Daniel Farke, treinador do Leeds - Foto: IMAGO

Os bastidores da sobrevivência do Leeds: a aposta em Farke, o risco com Calvert-Lewin e o papel de Ampadu

Artigo do The Athletic conta como o treinador alemão conseguiu o milagre em Elland Road

O Leeds United garantiu a permanência na Premier League, contrariando a tendência recente de despromoção imediata das equipas recém-promovidas. A manutenção foi selada após a derrota do West Ham United frente ao Arsenal, mas o caminho até aqui foi marcado por momentos de grande tensão, sobretudo para o treinador Daniel Farke, que esteve à beira do despedimento. O The Athletic conta a história.

No início do inverno, a posição de Farke parecia insustentável. Após uma derrota em casa contra o Aston Villa, a quinta em seis jogos, o descontentamento dos adeptos em Elland Road era evidente. Durante o jogo, ouviram-se apelos por substituições e, no final, cânticos como «Não sabes o que estás a fazer» marcaram a habitual volta do treinador ao relvado. Um adepto chegou mesmo a invadir a área técnica para confrontar o alemão antes de ser retirado pela segurança.

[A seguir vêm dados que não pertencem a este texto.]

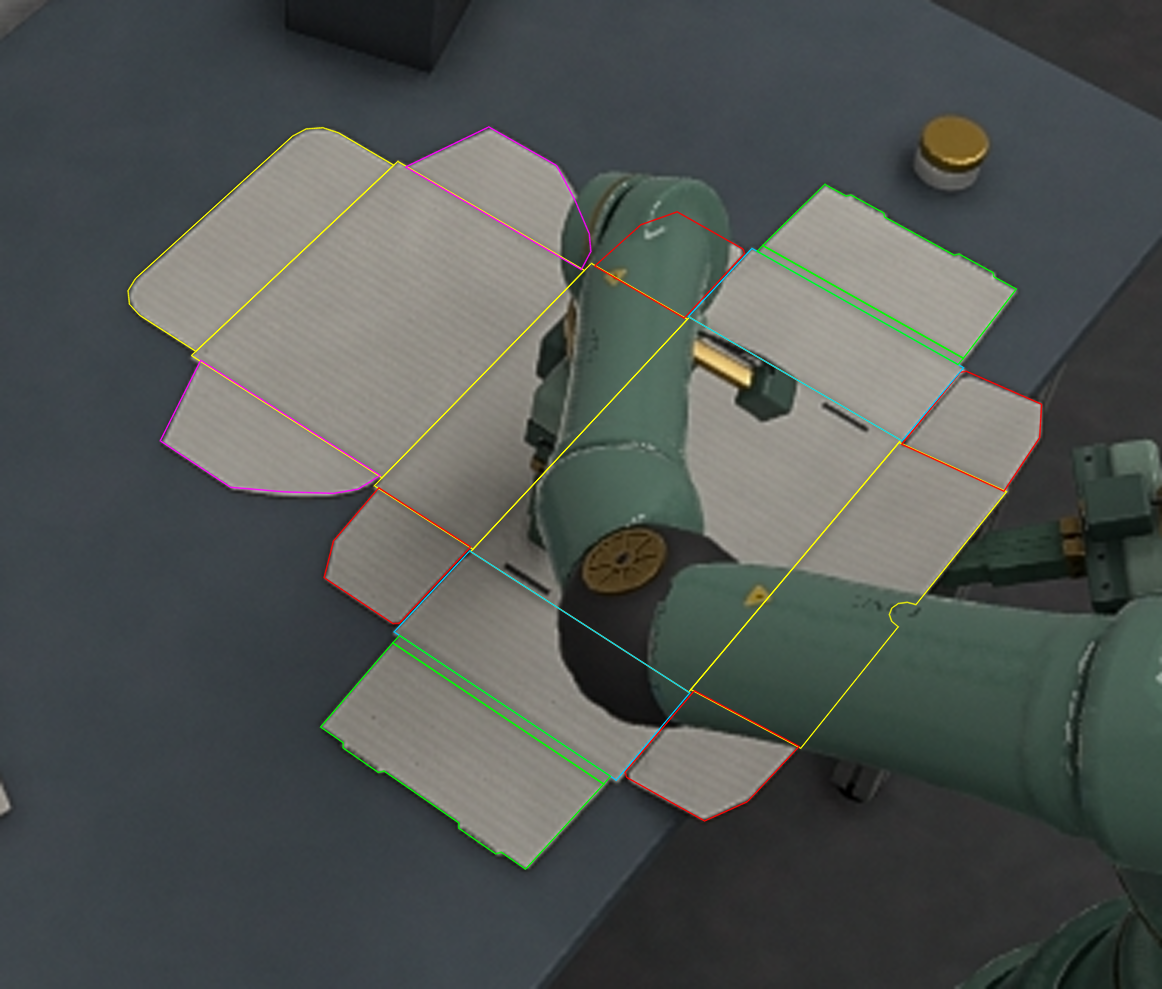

Esse foi o ponto mais baixo da passagem de Farke por West Yorkshire. Seguiu-se uma semana decisiva, com jogos contra Manchester City, Chelsea e Liverpool, que poderiam ter agravado a crise. Fontes próximas do treinador e do plantel revelaram ao The Athletic que uma derrota pesada em qualquer um desses encontros teria ditado o seu afastamento. No entanto, fontes do clube indicam que a situação não era tão linear assim.

Apesar das conversas diárias da direção sobre o futuro do treinador, um fator foi crucial: a equipa continuava a jogar por Farke, mesmo com os maus resultados. A administração, liderada pelo presidente Paraag Marathe, reconhecia a dificuldade em encontrar um substituto a curto prazo e optou por manter a confiança, embora estivesse preparada para agir em caso de colapso da equipa.

Manchester, cidade da 'revolução'

A reviravolta aconteceu a 29 de novembro, ao intervalo do jogo no Etihad Stadium. Cinco meses depois, a aposta em Farke foi justificada. Enquanto todos os clubes nos últimos cinco lugares da tabela mudaram de treinador, o Leeds manteve a estabilidade e quebrou o ciclo das últimas seis equipas promovidas, que tinham acabado por descer.

A estratégia para a sobrevivência começou no mercado de verão, com um perfil de contratações bem definido: jogadores com altura, força física, experiência e maturidade. Todas as dez aquisições tinham entre 25 e 28 anos, uma aposta clara num núcleo de jogadores no auge da carreira, algo que mais nenhum clube da Premier League fez de forma tão concentrada.

O capitão Ethan Ampadu foi uma voz ativa no balneário, sublinhando a necessidade de reforçar a equipa após a subida para evitar qualquer tipo de complacência. A aposta em jogadores físicos e bons executantes de lances de bola parada deu frutos, como demonstrou a parceria entre Sean Longstaff e Joe Rodon, com este último a marcar dois golos de canto no outono.

Curiosamente, o segundo golo de Rodon, numa vitória sobre o West Ham, ocorreu horas depois de uma reunião entre a direção e investidores da 49ers Enterprises, onde se destacou precisamente a importância dos jogadores físicos e da maximização das bolas paradas.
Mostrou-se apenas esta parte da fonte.